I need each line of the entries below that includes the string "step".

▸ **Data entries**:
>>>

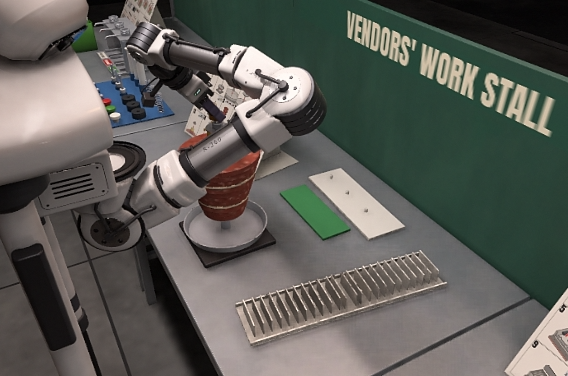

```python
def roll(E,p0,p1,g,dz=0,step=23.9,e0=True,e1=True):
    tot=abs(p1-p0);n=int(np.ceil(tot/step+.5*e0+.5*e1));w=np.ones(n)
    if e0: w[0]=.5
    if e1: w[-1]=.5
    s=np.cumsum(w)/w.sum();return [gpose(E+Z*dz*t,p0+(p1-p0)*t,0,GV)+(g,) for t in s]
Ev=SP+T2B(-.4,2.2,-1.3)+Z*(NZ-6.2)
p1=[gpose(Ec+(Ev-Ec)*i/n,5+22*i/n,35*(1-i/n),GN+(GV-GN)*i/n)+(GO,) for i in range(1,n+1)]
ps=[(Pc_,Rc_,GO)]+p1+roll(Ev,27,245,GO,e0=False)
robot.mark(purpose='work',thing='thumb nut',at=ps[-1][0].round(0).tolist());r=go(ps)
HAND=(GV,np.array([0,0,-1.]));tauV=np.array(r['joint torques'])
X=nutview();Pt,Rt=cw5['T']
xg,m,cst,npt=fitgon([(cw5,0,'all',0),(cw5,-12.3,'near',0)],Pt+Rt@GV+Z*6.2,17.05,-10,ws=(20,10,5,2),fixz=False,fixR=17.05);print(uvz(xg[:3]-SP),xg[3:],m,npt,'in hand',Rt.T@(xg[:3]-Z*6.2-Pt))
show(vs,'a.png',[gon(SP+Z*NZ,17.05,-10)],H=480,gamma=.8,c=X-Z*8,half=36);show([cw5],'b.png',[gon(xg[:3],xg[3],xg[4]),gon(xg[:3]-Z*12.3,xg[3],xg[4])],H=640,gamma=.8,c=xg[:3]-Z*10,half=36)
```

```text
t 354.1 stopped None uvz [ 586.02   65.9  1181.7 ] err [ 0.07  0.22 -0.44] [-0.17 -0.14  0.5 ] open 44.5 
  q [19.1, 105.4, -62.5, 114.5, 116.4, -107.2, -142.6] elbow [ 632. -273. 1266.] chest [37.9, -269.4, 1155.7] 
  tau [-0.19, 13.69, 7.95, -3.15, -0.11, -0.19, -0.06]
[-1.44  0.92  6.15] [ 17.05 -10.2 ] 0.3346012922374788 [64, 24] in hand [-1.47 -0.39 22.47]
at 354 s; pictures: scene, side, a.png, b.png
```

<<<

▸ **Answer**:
def roll(E,p0,p1,g,dz=0,step=23.9,e0=True,e1=True):
    tot=abs(p1-p0);n=int(np.ceil(tot/step+.5*e0+.5*e1));w=np.ones(n)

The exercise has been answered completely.